We drifted into more substantive discussion. A coordinator questioned calling an expensive, complex special meeting at all instead of simply using the General Meeting. (The unsaid answer being that a GM vote, unlike a Special Meeting vote, would require approval of the current board of directors.)
"How would the board relate to the staff?" was the rhetorical question of Hayley Gorenberg, coproposer of the amendment and the writer of a coop newsletter article describing mostly anti-Holtz discord at the open design forums. A bigger and better board would now be responsible for giving the membership information, not just raising hands to confirm or reject GM votes, and could have handled the last GM's weirdness of wanting to but failing to increase the coordinator raise from 4% to 6%. She also said that after last year's uncooperative armed robbery, Holtz had been unsure about going to the GM for approval to install a police-recommended surveillance camera. A better board would make such responsibility more clear.

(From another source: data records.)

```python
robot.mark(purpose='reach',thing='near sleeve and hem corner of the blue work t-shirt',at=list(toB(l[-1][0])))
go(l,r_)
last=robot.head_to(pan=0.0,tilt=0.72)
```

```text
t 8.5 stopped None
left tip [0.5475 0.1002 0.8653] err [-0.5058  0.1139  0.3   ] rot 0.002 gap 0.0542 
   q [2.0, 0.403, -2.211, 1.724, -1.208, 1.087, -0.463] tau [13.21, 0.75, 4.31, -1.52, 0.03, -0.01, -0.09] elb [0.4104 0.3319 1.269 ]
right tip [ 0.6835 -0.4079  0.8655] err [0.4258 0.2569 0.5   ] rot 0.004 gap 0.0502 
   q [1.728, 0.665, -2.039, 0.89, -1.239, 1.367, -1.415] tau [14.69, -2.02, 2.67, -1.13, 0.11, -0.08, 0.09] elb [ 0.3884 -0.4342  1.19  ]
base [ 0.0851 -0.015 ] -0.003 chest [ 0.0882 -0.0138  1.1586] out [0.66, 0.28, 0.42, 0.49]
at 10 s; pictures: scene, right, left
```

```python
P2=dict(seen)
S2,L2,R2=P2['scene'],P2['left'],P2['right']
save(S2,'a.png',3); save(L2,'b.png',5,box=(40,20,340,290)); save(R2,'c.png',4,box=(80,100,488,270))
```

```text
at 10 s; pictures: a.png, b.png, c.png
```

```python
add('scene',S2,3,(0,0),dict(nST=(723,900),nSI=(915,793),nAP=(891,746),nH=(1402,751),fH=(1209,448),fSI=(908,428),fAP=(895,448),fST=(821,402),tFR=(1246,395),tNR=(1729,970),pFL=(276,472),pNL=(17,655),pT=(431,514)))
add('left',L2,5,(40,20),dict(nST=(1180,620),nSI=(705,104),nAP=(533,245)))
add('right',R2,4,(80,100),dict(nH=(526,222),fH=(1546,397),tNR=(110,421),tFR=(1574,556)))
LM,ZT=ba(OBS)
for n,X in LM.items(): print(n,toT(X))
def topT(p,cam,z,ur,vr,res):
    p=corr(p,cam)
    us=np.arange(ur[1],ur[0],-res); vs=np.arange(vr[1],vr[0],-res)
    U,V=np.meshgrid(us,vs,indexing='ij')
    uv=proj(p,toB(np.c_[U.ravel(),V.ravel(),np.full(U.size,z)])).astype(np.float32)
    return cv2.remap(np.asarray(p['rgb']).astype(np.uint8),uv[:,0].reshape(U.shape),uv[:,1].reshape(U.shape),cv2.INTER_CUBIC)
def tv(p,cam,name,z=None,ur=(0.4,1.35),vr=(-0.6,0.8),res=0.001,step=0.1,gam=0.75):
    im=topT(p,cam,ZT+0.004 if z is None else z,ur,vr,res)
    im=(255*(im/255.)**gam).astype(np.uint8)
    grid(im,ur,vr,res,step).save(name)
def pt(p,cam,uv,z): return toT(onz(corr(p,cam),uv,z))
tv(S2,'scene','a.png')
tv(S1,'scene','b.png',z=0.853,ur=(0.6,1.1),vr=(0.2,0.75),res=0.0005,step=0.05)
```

A coordinator countered that Holtz's inaction showed that he knew that the membership wouldn't want a camera installation by fiat. "It's a proof of him knowing when not to use power."
A member objected to using the building-signing crisis as a reason for redesigning the board. "This is like deciding to hold a Constitutional Committee if you don't like Congress. What could come of that?" ("Progress," growled someone.)
Most speakers pleaded for more time to debate such a specific proposal. Changing governance has been discussed for years, but more generally. "This issue will not go away. . . . Entropy has happened; the egg is cracked and is lying on the floor," said one member. Holtz, she added with a little more clarity, would not be around forever; we must beyond a coop centered around "one major personality." Other simply praised Holtz's "integrity, vision, committment."
Board member Melinda Marx protested the "technocratic" approach to the board-redesign proposal, and said that coop growth was too important to allow to evolve undirected. Define "bigger" and "better," she challenged. Other members worried expanding the board would turn GM attendees into passive observers. One member complained that Screwvala was skirting the issue of authority. If we vest a board with greater power, he said, they will make the decisions, not the general membership. "We're talking about changing a messy, dirty, scruffy, ratty, irreverent democracy. . . . We'd be making the trains run on time. Sometimes we don't want the trains to run on time."
The chilling invocation of fascism put a pall on the rest of the meeting. Gorenberg retold the inability of the GM to deal with the Building Next Door purchase or the dissolution of the Project Development Team. Screwvala said that the current direct-democracy GM could be packed just as easily by special interests (referring to the coordinators) as the upcoming meeting to approve the new steering committee members, which Holtz had baldly threatened to pack himself.
Finally the proposal was reread. A member immediately challenged it for being different from the printed agenda. The chair said Screwvala had changed it in response to all the helpful discussion. We voted and it failed 43-61 with 9 abstentions. The board of directors, ever changeless, voted 6-0 to approve the GM's votes.